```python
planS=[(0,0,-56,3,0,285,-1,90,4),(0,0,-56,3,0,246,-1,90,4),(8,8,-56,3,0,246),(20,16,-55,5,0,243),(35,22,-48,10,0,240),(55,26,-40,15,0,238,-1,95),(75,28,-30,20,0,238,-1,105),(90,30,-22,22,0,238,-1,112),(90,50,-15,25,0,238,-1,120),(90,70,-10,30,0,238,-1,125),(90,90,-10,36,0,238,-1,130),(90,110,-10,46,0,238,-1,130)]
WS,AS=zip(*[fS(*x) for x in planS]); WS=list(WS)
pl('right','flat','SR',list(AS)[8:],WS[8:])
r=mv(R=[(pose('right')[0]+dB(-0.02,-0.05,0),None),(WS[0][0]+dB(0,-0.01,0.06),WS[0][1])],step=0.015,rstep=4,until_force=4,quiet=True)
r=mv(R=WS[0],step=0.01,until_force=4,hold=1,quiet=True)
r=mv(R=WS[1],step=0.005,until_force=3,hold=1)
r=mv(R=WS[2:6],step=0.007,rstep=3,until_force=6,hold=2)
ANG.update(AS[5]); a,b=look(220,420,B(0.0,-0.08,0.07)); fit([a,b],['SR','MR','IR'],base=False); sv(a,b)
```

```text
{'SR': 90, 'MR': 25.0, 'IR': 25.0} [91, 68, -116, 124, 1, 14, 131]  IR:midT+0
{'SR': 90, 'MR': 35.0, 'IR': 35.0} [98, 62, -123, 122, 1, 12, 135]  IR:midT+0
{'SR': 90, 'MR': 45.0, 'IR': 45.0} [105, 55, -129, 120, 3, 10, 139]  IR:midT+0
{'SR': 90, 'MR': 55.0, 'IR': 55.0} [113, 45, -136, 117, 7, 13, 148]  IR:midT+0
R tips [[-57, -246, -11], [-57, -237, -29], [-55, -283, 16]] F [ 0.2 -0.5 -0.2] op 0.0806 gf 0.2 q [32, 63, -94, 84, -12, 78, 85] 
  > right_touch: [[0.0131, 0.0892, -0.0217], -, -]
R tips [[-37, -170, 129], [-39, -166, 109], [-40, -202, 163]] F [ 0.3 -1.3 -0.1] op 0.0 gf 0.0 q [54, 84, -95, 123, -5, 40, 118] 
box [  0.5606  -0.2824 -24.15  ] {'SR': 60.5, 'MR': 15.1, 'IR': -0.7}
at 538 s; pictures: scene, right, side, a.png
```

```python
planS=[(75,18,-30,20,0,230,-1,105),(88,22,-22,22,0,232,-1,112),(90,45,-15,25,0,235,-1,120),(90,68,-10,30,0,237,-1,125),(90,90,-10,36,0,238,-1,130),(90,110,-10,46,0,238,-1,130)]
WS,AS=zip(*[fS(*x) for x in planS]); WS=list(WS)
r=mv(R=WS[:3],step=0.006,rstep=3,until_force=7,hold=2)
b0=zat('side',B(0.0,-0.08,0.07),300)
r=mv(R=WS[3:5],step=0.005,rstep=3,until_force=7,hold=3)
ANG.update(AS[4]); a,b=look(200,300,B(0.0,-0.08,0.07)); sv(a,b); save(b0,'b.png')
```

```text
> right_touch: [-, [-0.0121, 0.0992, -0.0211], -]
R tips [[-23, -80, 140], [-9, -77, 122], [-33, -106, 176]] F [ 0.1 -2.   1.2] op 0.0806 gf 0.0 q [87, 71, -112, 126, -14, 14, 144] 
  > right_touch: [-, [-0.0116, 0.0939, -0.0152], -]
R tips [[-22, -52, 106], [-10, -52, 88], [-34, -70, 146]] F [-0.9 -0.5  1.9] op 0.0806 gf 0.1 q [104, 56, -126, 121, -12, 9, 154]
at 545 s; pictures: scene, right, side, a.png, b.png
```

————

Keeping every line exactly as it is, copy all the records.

```python
planS=[(0,0,-56,3,0,285,-1,90,4),(0,0,-56,3,0,246,-1,90,4),(8,8,-56,3,0,246),(20,16,-55,5,0,243),(35,22,-48,10,0,240),(55,26,-40,15,0,238,-1,95),(75,28,-30,20,0,238,-1,105),(90,30,-22,22,0,238,-1,112),(90,50,-15,25,0,238,-1,120),(90,70,-10,30,0,238,-1,125),(90,90,-10,36,0,238,-1,130),(90,110,-10,46,0,238,-1,130)]
WS,AS=zip(*[fS(*x) for x in planS]); WS=list(WS)
pl('right','flat','SR',list(AS)[8:],WS[8:])
r=mv(R=[(pose('right')[0]+dB(-0.02,-0.05,0),None),(WS[0][0]+dB(0,-0.01,0.06),WS[0][1])],step=0.015,rstep=4,until_force=4,quiet=True)
r=mv(R=WS[0],step=0.01,until_force=4,hold=1,quiet=True)
r=mv(R=WS[1],step=0.005,until_force=3,hold=1)
r=mv(R=WS[2:6],step=0.007,rstep=3,until_force=6,hold=2)
ANG.update(AS[5]); a,b=look(220,420,B(0.0,-0.08,0.07)); fit([a,b],['SR','MR','IR'],base=False); sv(a,b)
```

```text
{'SR': 90, 'MR': 25.0, 'IR': 25.0} [91, 68, -116, 124, 1, 14, 131]  IR:midT+0
{'SR': 90, 'MR': 35.0, 'IR': 35.0} [98, 62, -123, 122, 1, 12, 135]  IR:midT+0
{'SR': 90, 'MR': 45.0, 'IR': 45.0} [105, 55, -129, 120, 3, 10, 139]  IR:midT+0
{'SR': 90, 'MR': 55.0, 'IR': 55.0} [113, 45, -136, 117, 7, 13, 148]  IR:midT+0
R tips [[-57, -246, -11], [-57, -237, -29], [-55, -283, 16]] F [ 0.2 -0.5 -0.2] op 0.0806 gf 0.2 q [32, 63, -94, 84, -12, 78, 85] 
  > right_touch: [[0.0131, 0.0892, -0.0217], -, -]
R tips [[-37, -170, 129], [-39, -166, 109], [-40, -202, 163]] F [ 0.3 -1.3 -0.1] op 0.0 gf 0.0 q [54, 84, -95, 123, -5, 40, 118] 
box [  0.5606  -0.2824 -24.15  ] {'SR': 60.5, 'MR': 15.1, 'IR': -0.7}
at 538 s; pictures: scene, right, side, a.png
```

```python
planS=[(75,18,-30,20,0,230,-1,105),(88,22,-22,22,0,232,-1,112),(90,45,-15,25,0,235,-1,120),(90,68,-10,30,0,237,-1,125),(90,90,-10,36,0,238,-1,130),(90,110,-10,46,0,238,-1,130)]
WS,AS=zip(*[fS(*x) for x in planS]); WS=list(WS)
r=mv(R=WS[:3],step=0.006,rstep=3,until_force=7,hold=2)
b0=zat('side',B(0.0,-0.08,0.07),300)
r=mv(R=WS[3:5],step=0.005,rstep=3,until_force=7,hold=3)
ANG.update(AS[4]); a,b=look(200,300,B(0.0,-0.08,0.07)); sv(a,b); save(b0,'b.png')
```

```text
> right_touch: [-, [-0.0121, 0.0992, -0.0211], -]
R tips [[-23, -80, 140], [-9, -77, 122], [-33, -106, 176]] F [ 0.1 -2.   1.2] op 0.0806 gf 0.0 q [87, 71, -112, 126, -14, 14, 144] 
  > right_touch: [-, [-0.0116, 0.0939, -0.0152], -]
R tips [[-22, -52, 106], [-10, -52, 88], [-34, -70, 146]] F [-0.9 -0.5  1.9] op 0.0806 gf 0.1 q [104, 56, -126, 121, -12, 9, 154]
at 545 s; pictures: scene, right, side, a.png, b.png
```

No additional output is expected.